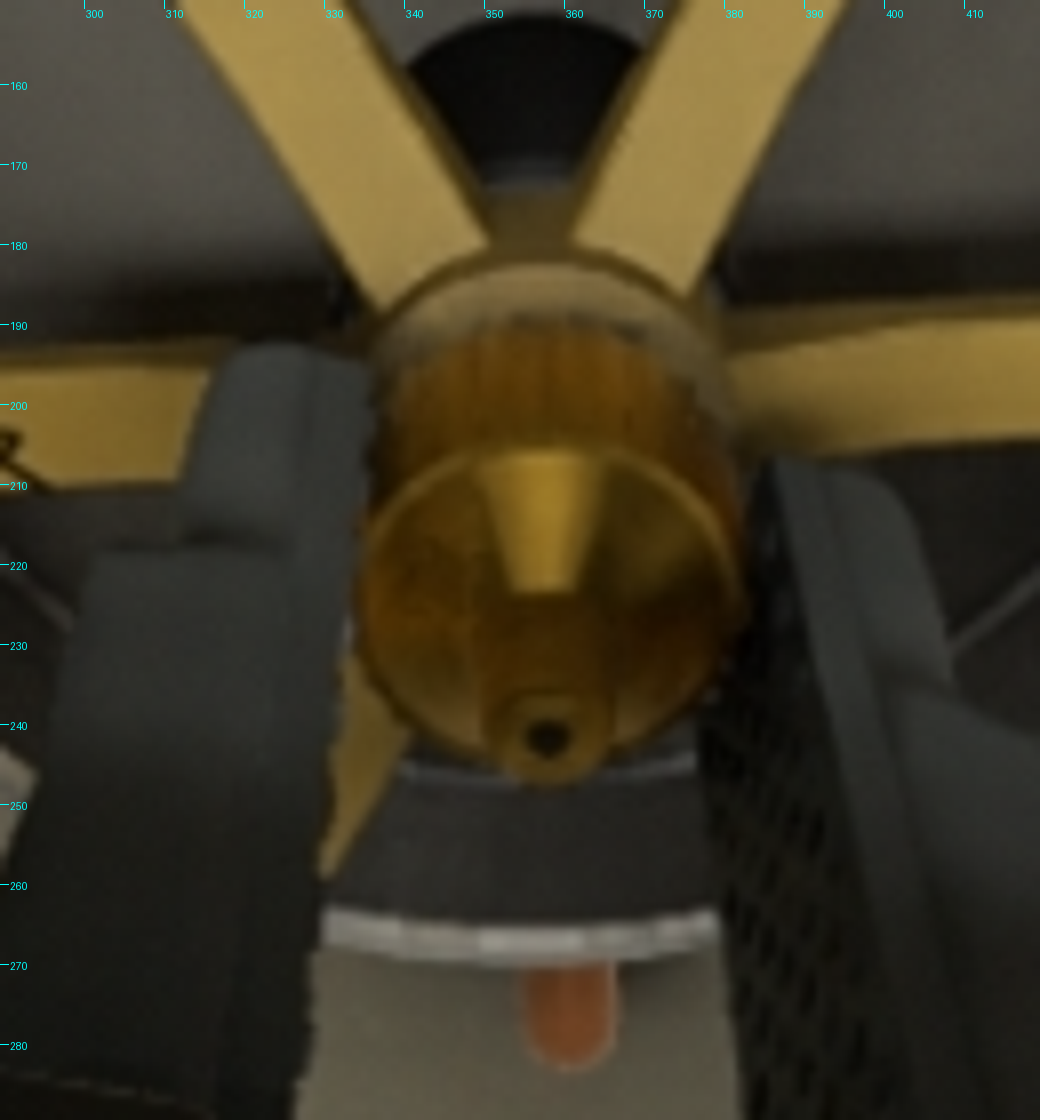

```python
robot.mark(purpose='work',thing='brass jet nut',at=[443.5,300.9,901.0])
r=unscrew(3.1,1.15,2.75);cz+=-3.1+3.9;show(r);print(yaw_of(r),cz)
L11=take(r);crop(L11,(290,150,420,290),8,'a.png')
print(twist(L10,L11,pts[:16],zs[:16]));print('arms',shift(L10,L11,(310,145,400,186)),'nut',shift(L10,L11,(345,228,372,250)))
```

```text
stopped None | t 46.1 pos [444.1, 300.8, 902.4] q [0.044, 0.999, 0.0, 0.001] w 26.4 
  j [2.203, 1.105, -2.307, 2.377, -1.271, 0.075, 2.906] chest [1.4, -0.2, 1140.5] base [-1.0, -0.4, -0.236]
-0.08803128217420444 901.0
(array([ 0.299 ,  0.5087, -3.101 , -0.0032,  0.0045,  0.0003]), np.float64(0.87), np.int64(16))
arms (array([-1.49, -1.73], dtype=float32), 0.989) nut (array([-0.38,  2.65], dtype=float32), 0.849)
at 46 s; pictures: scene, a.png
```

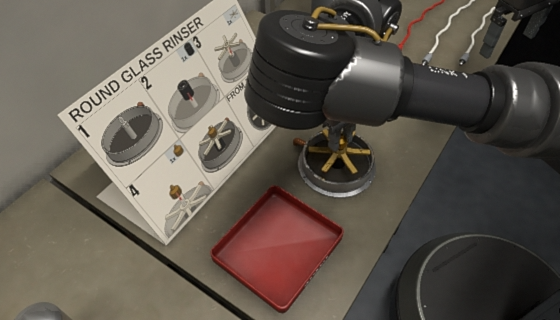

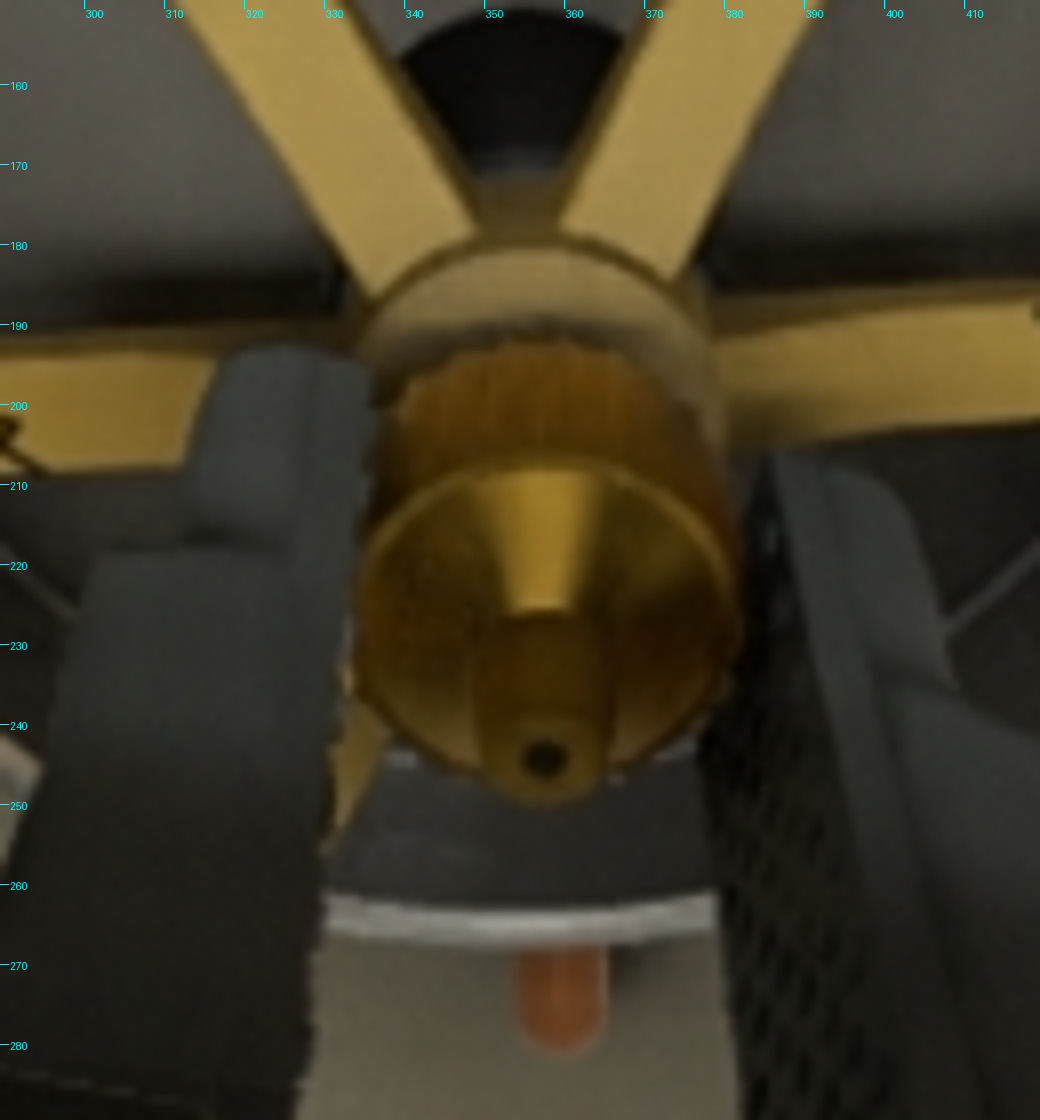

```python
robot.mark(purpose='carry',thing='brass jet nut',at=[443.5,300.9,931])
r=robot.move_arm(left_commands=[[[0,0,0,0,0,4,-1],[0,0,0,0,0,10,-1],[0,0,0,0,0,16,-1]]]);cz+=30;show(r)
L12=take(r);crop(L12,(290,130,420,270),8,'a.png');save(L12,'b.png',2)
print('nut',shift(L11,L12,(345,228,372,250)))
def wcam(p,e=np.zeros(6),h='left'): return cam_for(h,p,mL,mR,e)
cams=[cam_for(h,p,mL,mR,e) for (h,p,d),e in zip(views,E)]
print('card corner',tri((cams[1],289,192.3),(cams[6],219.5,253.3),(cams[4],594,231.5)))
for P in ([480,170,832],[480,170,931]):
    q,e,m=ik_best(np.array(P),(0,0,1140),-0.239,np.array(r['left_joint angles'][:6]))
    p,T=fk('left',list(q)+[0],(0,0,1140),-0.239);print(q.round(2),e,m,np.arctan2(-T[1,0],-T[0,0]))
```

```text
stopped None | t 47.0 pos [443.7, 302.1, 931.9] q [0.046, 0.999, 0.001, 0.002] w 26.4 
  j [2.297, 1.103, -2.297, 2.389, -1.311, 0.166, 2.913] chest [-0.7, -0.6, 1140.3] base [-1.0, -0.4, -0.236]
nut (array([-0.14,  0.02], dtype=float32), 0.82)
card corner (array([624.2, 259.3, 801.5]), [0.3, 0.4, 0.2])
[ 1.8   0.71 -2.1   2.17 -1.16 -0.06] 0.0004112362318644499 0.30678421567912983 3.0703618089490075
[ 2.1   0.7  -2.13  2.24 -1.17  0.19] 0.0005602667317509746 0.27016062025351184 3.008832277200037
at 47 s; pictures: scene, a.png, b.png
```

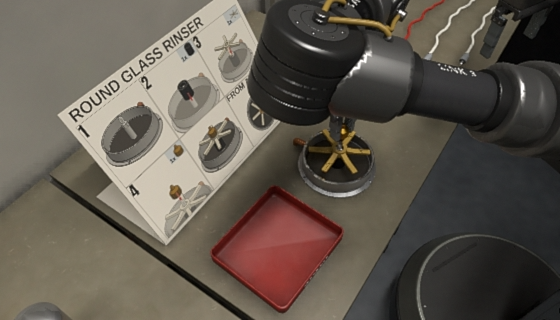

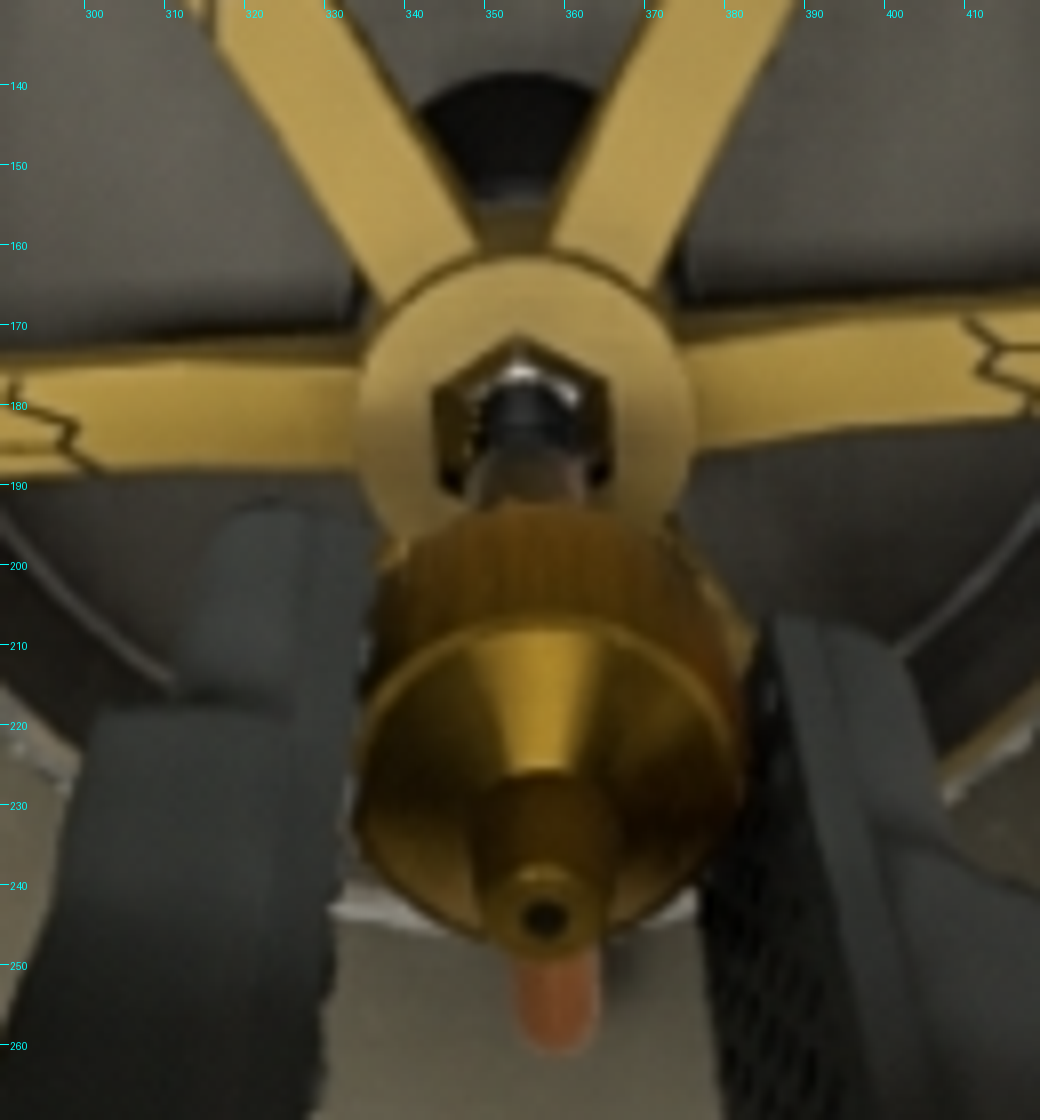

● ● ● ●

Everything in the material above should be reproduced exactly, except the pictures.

```python
robot.mark(purpose='work',thing='brass jet nut',at=[443.5,300.9,901.0])
r=unscrew(3.1,1.15,2.75);cz+=-3.1+3.9;show(r);print(yaw_of(r),cz)
L11=take(r);crop(L11,(290,150,420,290),8,'a.png')
print(twist(L10,L11,pts[:16],zs[:16]));print('arms',shift(L10,L11,(310,145,400,186)),'nut',shift(L10,L11,(345,228,372,250)))
```

```text
stopped None | t 46.1 pos [444.1, 300.8, 902.4] q [0.044, 0.999, 0.0, 0.001] w 26.4 
  j [2.203, 1.105, -2.307, 2.377, -1.271, 0.075, 2.906] chest [1.4, -0.2, 1140.5] base [-1.0, -0.4, -0.236]
-0.08803128217420444 901.0
(array([ 0.299 ,  0.5087, -3.101 , -0.0032,  0.0045,  0.0003]), np.float64(0.87), np.int64(16))
arms (array([-1.49, -1.73], dtype=float32), 0.989) nut (array([-0.38,  2.65], dtype=float32), 0.849)
at 46 s; pictures: scene, a.png
```



```python
robot.mark(purpose='carry',thing='brass jet nut',at=[443.5,300.9,931])
r=robot.move_arm(left_commands=[[[0,0,0,0,0,4,-1],[0,0,0,0,0,10,-1],[0,0,0,0,0,16,-1]]]);cz+=30;show(r)
L12=take(r);crop(L12,(290,130,420,270),8,'a.png');save(L12,'b.png',2)
print('nut',shift(L11,L12,(345,228,372,250)))
def wcam(p,e=np.zeros(6),h='left'): return cam_for(h,p,mL,mR,e)
cams=[cam_for(h,p,mL,mR,e) for (h,p,d),e in zip(views,E)]
print('card corner',tri((cams[1],289,192.3),(cams[6],219.5,253.3),(cams[4],594,231.5)))
for P in ([480,170,832],[480,170,931]):
    q,e,m=ik_best(np.array(P),(0,0,1140),-0.239,np.array(r['left_joint angles'][:6]))
    p,T=fk('left',list(q)+[0],(0,0,1140),-0.239);print(q.round(2),e,m,np.arctan2(-T[1,0],-T[0,0]))
```

```text
stopped None | t 47.0 pos [443.7, 302.1, 931.9] q [0.046, 0.999, 0.001, 0.002] w 26.4 
  j [2.297, 1.103, -2.297, 2.389, -1.311, 0.166, 2.913] chest [-0.7, -0.6, 1140.3] base [-1.0, -0.4, -0.236]
nut (array([-0.14,  0.02], dtype=float32), 0.82)
card corner (array([624.2, 259.3, 801.5]), [0.3, 0.4, 0.2])
[ 1.8   0.71 -2.1   2.17 -1.16 -0.06] 0.0004112362318644499 0.30678421567912983 3.0703618089490075
[ 2.1   0.7  -2.13  2.24 -1.17  0.19] 0.0005602667317509746 0.27016062025351184 3.008832277200037
at 47 s; pictures: scene, a.png, b.png
```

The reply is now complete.